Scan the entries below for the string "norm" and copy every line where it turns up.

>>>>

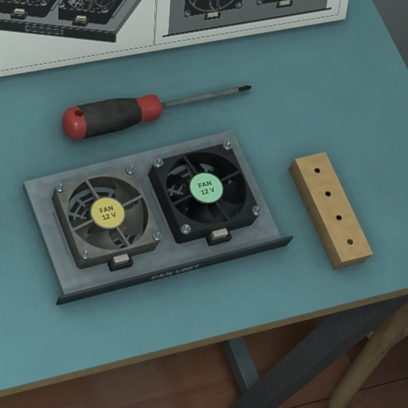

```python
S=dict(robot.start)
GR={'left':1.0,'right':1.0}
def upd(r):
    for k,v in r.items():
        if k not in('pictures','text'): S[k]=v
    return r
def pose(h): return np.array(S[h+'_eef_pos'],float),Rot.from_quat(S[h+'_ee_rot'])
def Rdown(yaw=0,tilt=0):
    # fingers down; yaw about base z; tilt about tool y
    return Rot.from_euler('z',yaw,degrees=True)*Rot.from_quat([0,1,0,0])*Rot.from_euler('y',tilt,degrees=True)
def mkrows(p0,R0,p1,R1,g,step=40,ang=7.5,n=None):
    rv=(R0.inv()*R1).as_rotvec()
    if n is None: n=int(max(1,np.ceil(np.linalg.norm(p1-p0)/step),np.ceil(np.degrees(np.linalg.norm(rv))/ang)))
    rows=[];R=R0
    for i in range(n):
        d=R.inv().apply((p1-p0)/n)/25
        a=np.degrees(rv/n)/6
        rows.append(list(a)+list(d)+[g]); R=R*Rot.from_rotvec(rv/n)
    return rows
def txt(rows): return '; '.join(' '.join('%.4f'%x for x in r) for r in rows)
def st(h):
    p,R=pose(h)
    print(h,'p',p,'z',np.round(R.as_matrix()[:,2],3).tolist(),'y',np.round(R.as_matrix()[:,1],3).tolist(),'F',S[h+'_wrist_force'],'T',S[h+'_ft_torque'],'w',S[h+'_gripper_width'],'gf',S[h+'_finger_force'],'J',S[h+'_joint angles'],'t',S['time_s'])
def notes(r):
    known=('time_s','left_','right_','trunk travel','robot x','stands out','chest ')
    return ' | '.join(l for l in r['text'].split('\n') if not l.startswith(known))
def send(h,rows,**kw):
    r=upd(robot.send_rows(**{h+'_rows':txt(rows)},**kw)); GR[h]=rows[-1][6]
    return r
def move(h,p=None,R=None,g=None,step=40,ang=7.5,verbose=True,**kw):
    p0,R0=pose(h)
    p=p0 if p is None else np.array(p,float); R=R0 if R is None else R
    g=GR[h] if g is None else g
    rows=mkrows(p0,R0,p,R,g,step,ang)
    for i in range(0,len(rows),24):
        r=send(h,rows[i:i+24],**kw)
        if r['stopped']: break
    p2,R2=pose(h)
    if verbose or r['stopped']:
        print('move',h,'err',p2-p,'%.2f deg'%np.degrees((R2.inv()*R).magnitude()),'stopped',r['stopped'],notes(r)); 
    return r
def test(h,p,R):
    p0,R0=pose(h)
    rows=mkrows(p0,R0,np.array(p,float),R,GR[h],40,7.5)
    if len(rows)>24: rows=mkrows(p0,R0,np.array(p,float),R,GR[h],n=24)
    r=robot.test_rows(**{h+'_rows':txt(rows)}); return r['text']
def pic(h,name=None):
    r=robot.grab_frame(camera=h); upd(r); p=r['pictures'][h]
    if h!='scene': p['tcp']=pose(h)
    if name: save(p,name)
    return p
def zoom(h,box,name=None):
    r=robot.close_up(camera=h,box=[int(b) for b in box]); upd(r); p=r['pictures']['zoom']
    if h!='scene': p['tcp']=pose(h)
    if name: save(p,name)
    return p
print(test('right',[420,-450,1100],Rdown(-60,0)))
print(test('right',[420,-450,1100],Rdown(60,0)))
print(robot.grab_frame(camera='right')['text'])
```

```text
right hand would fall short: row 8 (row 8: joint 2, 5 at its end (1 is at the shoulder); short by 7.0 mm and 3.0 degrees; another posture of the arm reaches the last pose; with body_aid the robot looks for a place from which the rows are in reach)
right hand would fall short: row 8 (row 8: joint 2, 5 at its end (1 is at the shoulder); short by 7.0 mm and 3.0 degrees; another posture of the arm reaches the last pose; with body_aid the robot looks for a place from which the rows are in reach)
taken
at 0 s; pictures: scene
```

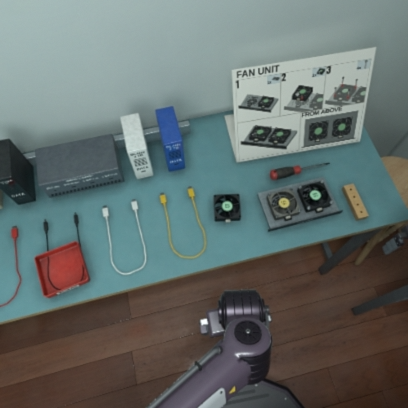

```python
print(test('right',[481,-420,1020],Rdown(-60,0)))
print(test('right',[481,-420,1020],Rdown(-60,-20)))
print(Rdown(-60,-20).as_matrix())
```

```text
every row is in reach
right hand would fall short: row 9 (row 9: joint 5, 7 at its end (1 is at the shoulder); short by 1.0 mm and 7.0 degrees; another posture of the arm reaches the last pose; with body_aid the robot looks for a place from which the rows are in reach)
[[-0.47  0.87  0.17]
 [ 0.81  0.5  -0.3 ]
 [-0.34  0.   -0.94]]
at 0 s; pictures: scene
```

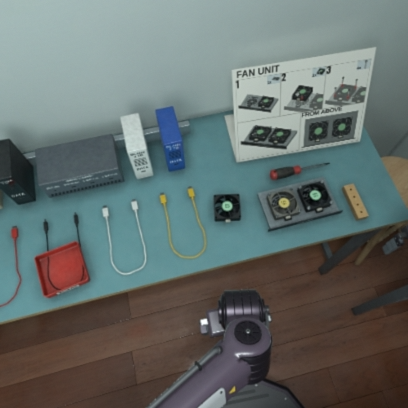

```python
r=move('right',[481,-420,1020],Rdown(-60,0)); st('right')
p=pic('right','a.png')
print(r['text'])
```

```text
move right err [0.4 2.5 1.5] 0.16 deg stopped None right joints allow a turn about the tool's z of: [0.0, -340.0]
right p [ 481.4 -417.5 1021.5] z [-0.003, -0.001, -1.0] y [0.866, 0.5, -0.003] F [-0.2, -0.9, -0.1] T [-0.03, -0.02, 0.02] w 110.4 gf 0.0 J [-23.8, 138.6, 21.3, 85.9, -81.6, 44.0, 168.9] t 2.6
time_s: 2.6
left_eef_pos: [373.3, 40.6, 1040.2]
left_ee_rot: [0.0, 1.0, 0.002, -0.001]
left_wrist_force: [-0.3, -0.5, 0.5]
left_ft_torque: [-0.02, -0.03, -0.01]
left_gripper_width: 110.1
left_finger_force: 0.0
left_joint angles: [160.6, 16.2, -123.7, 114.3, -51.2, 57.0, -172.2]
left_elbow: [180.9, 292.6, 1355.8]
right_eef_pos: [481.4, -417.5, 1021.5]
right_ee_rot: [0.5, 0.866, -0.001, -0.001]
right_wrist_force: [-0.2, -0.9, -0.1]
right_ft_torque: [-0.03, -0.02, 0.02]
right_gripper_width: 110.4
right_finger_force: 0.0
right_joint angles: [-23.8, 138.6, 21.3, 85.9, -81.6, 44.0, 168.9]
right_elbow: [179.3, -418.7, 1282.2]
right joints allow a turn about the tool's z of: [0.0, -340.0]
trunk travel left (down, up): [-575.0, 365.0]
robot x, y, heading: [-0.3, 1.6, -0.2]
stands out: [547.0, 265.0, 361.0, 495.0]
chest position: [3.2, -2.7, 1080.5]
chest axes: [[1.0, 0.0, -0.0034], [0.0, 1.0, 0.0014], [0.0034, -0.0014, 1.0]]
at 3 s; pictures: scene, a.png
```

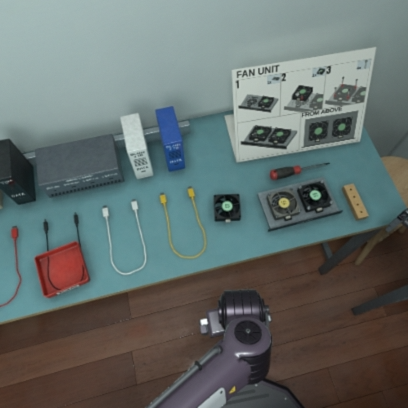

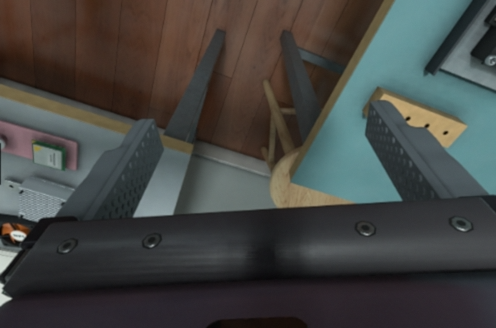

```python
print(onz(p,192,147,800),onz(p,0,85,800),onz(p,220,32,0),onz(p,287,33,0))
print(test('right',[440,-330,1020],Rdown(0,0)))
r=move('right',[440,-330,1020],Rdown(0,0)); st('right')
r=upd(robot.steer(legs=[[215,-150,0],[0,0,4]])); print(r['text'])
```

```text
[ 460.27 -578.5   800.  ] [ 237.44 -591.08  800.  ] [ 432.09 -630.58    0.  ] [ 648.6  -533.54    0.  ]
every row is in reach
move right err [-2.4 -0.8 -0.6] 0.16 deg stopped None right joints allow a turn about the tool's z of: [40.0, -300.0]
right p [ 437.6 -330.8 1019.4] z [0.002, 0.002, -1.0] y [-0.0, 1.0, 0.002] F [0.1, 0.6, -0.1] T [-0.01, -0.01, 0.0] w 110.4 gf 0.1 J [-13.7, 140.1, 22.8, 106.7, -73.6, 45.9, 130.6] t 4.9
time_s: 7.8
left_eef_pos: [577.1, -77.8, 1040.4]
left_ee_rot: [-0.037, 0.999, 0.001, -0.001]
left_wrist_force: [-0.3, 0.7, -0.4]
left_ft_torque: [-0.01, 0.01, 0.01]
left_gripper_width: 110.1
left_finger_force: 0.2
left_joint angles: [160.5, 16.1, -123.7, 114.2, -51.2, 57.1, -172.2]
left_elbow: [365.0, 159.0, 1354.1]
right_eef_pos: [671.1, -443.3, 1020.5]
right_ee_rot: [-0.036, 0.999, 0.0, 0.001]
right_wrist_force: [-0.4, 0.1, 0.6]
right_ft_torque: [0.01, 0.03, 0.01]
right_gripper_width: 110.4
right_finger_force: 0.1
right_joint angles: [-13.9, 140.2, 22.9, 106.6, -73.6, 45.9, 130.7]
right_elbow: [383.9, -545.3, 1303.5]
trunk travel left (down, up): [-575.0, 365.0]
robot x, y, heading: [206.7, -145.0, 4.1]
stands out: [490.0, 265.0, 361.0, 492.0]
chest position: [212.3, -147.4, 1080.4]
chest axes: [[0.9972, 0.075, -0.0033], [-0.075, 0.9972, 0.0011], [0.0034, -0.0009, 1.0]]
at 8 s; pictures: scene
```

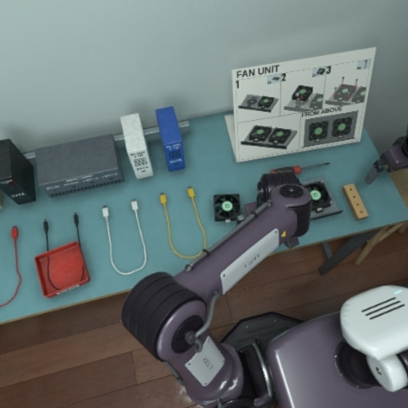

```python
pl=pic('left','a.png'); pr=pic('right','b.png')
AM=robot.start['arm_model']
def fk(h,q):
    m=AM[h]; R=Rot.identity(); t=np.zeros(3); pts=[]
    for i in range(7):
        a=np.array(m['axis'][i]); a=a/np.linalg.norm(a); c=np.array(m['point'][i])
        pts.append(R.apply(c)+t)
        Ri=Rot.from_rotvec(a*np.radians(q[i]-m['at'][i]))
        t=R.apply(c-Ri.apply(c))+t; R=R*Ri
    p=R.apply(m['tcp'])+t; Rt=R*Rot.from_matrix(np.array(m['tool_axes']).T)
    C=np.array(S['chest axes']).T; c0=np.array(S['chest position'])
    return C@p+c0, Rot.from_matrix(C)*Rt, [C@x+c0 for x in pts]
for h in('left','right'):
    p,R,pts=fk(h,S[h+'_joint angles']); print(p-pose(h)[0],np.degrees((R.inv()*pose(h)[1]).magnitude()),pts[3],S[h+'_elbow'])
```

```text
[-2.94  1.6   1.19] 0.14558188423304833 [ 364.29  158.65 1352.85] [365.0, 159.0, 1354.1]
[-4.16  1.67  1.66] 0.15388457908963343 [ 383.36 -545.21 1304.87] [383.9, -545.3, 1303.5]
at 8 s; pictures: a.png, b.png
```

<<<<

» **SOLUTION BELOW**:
    if n is None: n=int(max(1,np.ceil(np.linalg.norm(p1-p0)/step),np.ceil(np.degrees(np.linalg.norm(rv))/ang)))
        a=np.array(m['axis'][i]); a=a/np.linalg.norm(a); c=np.array(m['point'][i])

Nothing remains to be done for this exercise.